In its recent Alabama death penalty assessment, the ABA team articulated three particular concerns about counsel in capital cases. First, the matter of qualifications. The only requirement of a lawyer appointed in a capital case – and the law only requires that one lawyer be appointed – is that he or she have five years of criminal defense experience. He or she need not be a full-time “criminal lawyer” – handling several criminal cases will suffice. And even this minimal requirement isn’t even always enforced. Why is this qualification too thin? Capital work is extremely high stakes and requires serious trial talent. But even more so, it requires a skill distinct from other criminal work: the ability to litigate the punishment issues of mitigation and aggravation. Mitigation in capital cases is exceptionally complex, requiring excellent interview and investigation skills, the ability to frame a compelling narrative (that looks very different from the guilt/innocence narrative), and a talent for understanding how to make guilt/innocence issues work in tandem (not conflict) with life/death issues. A general practitioner with some background in criminal cases won’t learn this stuff. Nobody would choose to have a cornonary bypass with a doctor who’d done a few heart surgeries, here and there. The same holds true with capital cases.

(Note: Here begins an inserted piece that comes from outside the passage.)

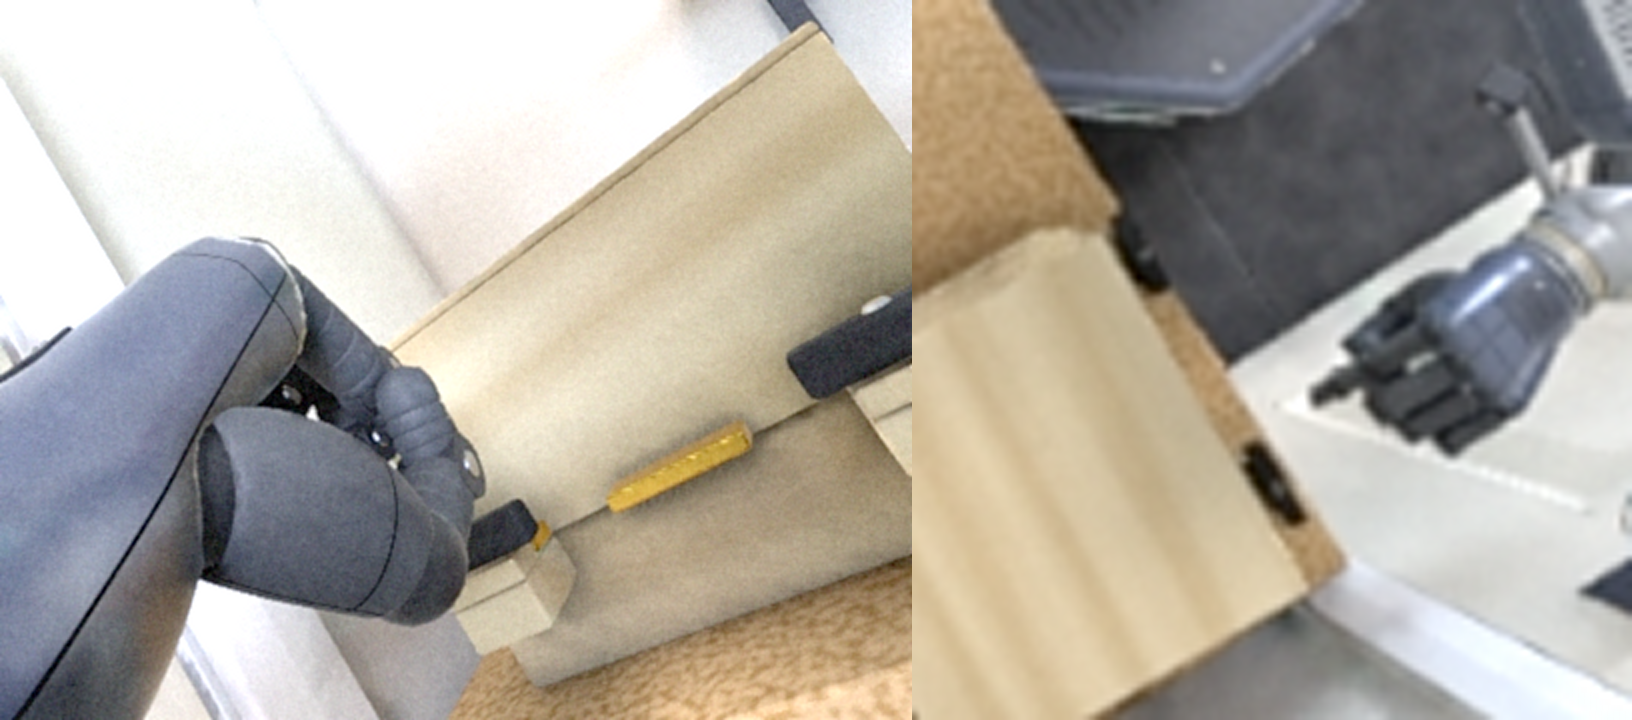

A second challenge is the state’s lack of training requirements. The amount of specialized training required of appointed counsel in capital cases? None. And when you have untrained defenders trying their first capital case all allone, that effectively turns capital defendants into guinea pigs.

Finally, there is the matter of compensation. Until 1999, Alabama capped fees in capital cases at $2000. Most people currently on death row were convicted under that cap. The limit has been lifted, and fees – meager as they are ($40/hour for out of court work; $60/hour for in-court) – can at least match the needs of an individual case. The same is not true on appeal, however, where fees remain capped at $2000. When you consider how long it takes simply to review a 1500 page trial record, one can only expect an appellate lawyer to do the most cursory job on these cases. And when it comes to post-conviction representation – state collateral challenges – Alabama offers even less. Alabama is one of only two states that does not guarantee counsel in these proceedings. A judge has the discretion to appoint counsel, but the fee cap is $1000.

As I am writing in a separate post, I think the answer to many of these challenges is a properly funded public defender. But at minimum, the state should follow the ABA’s recommendation that it appoint a statewide commission on indigent defense. The starting point for any fair and accurate death penalty system is provision of quality defense services. Indeed, such services are a precondition to a just capital punishment regime. Put simply, it’s a matter of good government.


 June 13, 2006 at 1:04 pm   Posted in: Capital Punishment, Criminal Law, Criminal Procedure   Print This Post Print This Post

Responses (1)

  1. UA Law Student - June 14, 2006 at 10:46 am

    First, I must admit that I consider myself a conservative Republican but am also very much anti-death penalty. There are many reasons why the death penalty should be stopped in Alabama such as racial and social inadequacies in the system. However, one reason that I often think is overlooked involved the economics of the death penalty. Though I do not have the statistics present, it is far far more expensive to execute someone than life imprisonment. The state of Alabama would save millions of dollars a year if there wasn’t a death penalty. Sure there might be some deterrent element to the death penalty but I can’t imagine that the millions saved couldn’t be used for education or police officers and more effectively deter crime.

    On a different note, Alabama AG Troy King’s comments to the ABA’s findings are embarassing and ridiculous: “The ABA is a liberal, activist organization with an agenda they constantly push,” King said. I will be voting for Riley for Governor, Drayton Nabers for Chief Justice, but Troy King will never ever get my vote (unless Larry Darby, the white supremacist, had actually beaten John Tyson in the Democratic primary).